The Kitchen
512 West 19th Street, 212-255-5793
Chelsea
October 30 - December 20, 2008
Reception: Thursday, October 30, 6 - 8 PM
Web Site
The Kitchen presents an exhibition by Los Angeles-based painter, sculptor, performer and videomaker Rodney McMillian, whose work examines the socio-political dimensions of power associated with cultural, racial, and economic issues. Using Cormac McCarthy’s postapocalyptic tale The Road as a point of departure, McMillian’s untitled installation conjures up his own imagined, battered landscape by bringing together discarded furniture and historical ephemera with his own abstract, gestural paintings. Curated by Rashida Bumbray, the exhibition features a sound piece composed by Stefan Tcherepnin and choreography by Taisha Paggett and will be on view from October 30— December 20, 2008.
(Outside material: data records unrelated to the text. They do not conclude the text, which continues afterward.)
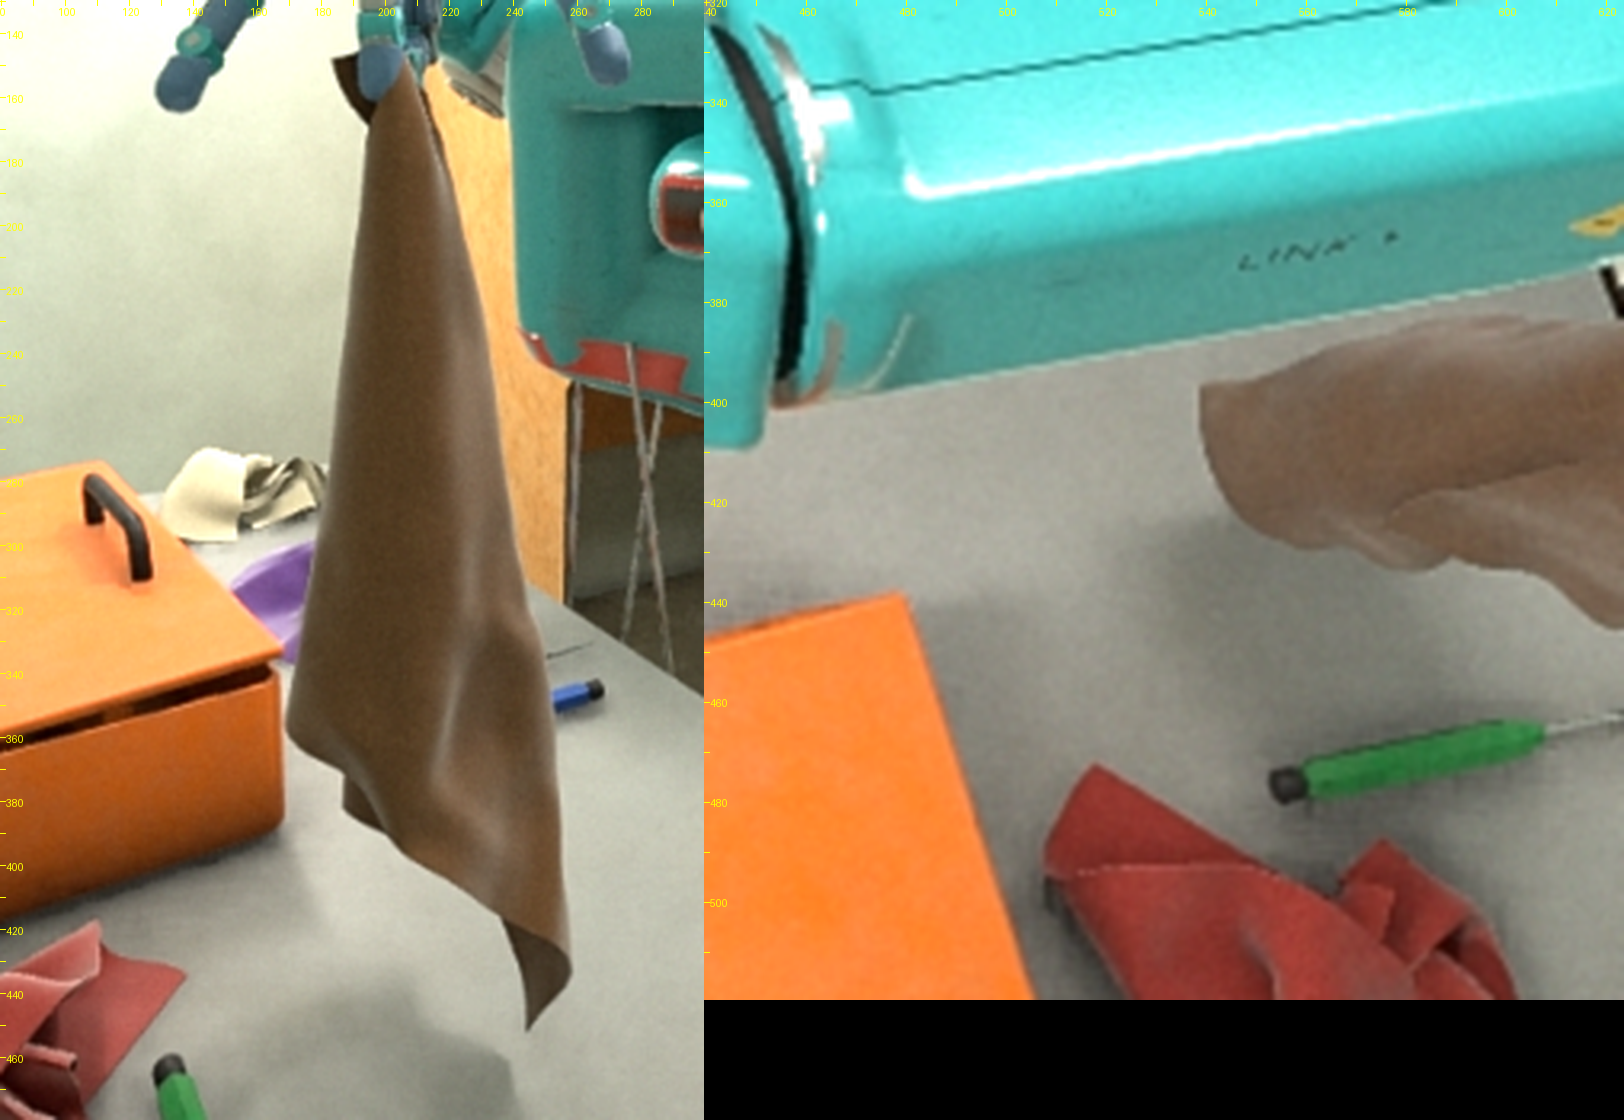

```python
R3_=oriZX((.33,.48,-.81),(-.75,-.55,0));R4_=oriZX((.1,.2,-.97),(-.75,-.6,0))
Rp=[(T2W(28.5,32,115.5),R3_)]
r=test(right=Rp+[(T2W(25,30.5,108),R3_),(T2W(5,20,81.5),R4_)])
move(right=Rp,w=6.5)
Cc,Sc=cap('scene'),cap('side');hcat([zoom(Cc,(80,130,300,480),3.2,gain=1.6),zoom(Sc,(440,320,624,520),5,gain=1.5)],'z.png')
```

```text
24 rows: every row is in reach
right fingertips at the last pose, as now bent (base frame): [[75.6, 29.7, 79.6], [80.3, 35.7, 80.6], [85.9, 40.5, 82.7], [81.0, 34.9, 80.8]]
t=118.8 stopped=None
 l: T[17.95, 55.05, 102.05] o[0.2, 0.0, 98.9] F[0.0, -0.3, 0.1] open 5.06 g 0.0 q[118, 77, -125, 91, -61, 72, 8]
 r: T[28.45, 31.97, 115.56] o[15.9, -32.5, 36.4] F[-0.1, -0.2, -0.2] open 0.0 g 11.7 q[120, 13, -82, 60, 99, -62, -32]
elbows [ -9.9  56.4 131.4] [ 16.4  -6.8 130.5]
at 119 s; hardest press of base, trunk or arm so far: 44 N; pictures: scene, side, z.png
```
The desolate panorama McMillian creates through this constellation of painting, photography and sculpture is suggestive of a sacred chapel or memorial space that calls attention to the roles so many anonymous individuals have played in history. For the installation, McMillian has gathered nameless photographic portraits from antique stores. The pictures are stacked in vertical columns and interspersed on the gallery’s walls with floor-to-ceiling canvases laden with a combination of red, black and white latex and acrylic paints.
The sculptural nexus of the exhibition—a ragged chair and rug also coated in paint—is surmounted by a sixpointed, vaulted paper canopy. Through allusion, McMillian connects conventional practices like churchgoing with more subtle belief systems, including those underlying American Romantic landscape painting, which mirrored the expansionist impulses of 19th century “manifest destiny.” McMillian also suggests how such undercurrents can be evident in new forms today, whether in the proliferation of the religious right or in current foreign policies.
The sound component to the installation, Pelicans in Texas, by Stefan Tcherepnin, is a synthesizer-based minimalist composition that pulses back and forth between silence and a cacophonous, yet oddly meditative, sounds. Bass frequencies and recurring dissonances bounce throughout the space, permeating the installation. Formally trained in both painting and foreign affairs, Rodney McMillian juxtaposes a variety of media in his exhibitions and performances—from realist paintings to found objects and video—resisting adherence to a single creative practice. These strategies provide a language to examine an idea of history as a non-linear construction, consumerism and pop culture. McMillian was born in Columbia, SC, in 1969 and currently lives and works in Los Angeles, CA. He received his MFA from the California Institute of the Arts, Valencia, CA, in 2005. He has had solo exhibitions at Neuer Aachener Kunstverein (NAK), Aachen, Germany (2007); Susanne Vielmetter Los Angeles Projects, Culver City, CA (2006, 2003); and Triple Candie, New York, NY (2003), among others. His group exhibitions include the Whitney Biennial, Whitney Museum of American Art, New York, NY (2008); Rodney McMillian and Olga Koumoundouros: On a Porch, LAXART, Los Angeles, CA (2007); and Painting in Tongues, Museum of Contemporary Art, Los Angeles, CA (2006). He was recently awarded the William H. Johnson Prize by The William H. Johnson Foundation for the Arts (2007).